I want a rain sensor outsite my house…

I’m sure I could find some, but do you have some particular outdoor sensors in mind?

As for Ethernet (wired): since I last posted here, I found a couple of LAN8720 designs which interface to an ESP32 that I’m considering supporting in my design when I finally get to it (hopefully by this spring).
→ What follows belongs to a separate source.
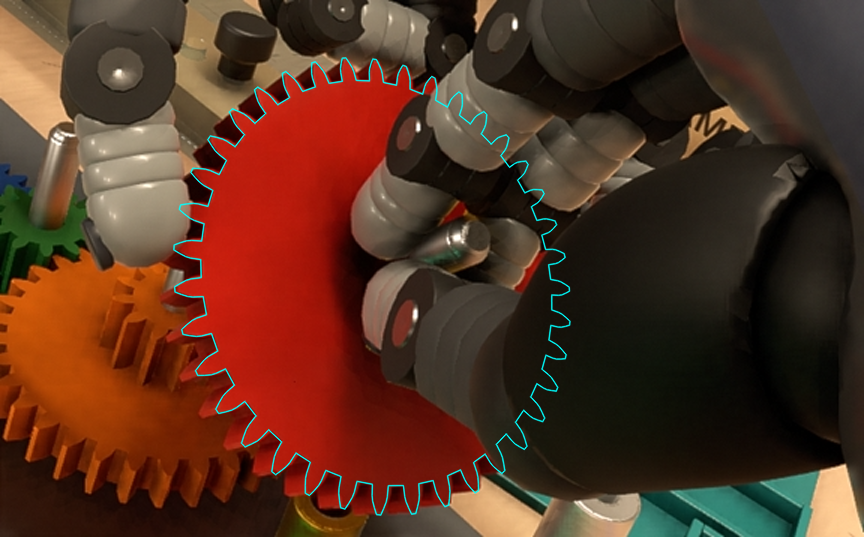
The bottom of this page contains a list of known ESP32’s designs with integrated Ethernet: https://esphome.io/components/ethernet.html

Thanks for pointing me to the ESPHome project and its Home Assistant integration. That may provide all I need in the way of software support for my general or contact I/O board. An ESP32 with Ethernet appears to be a great starting point for the hardware. There are plenty of relay output boards, often with optical isolation, that could be jumpered to the ESP for dry contact outputs. That leaves building a custom board to provide the digital inputs, analog inputs, and analog outputs with all of the appropriate ESD protection, overload protection, pullup devices, configuration jumpers, and terminal blocks. But it still might be even more convenient, especially for nontechnical users, to put all of these relays and other I/O devices on a single board into which the Ethernet ESP32 board would plug.

The challenge with an outdoor temperature sensor is not with the sensor itself or even with its electrical interface, rather it is all about mechanical design and encapsulation. It cannot simply be a bare circuit board. It must stand up to years of moisture condensation, ice formation, temperature cycling, dirt accumulation, and spider webs without corroding, cracking, delaminating, or forming leakage current paths. It might even be enclosed in a vented solar heat shield though I think I will get an accurate enough reading by placing it under the north eave of my house. An RTD (resistive temperature device) or temperature sensor IC contained in a stainless steel cylinder sealed to a weathertight cable is the typical format that would work.

depends on your hemisphere :slight_smile:

A wireless pressure pad. Battery operated.

Generally outdoor Zigbee enabled stuff, like watering meter for the garden. Mostly I have been searching for a hardwired (230v) motion sensor with Zigbee, to avoid having batteries outside in the cold climate I live in.
I suppose I could do Z-wave, if that was the only option, but Zigbee is just the new black to me.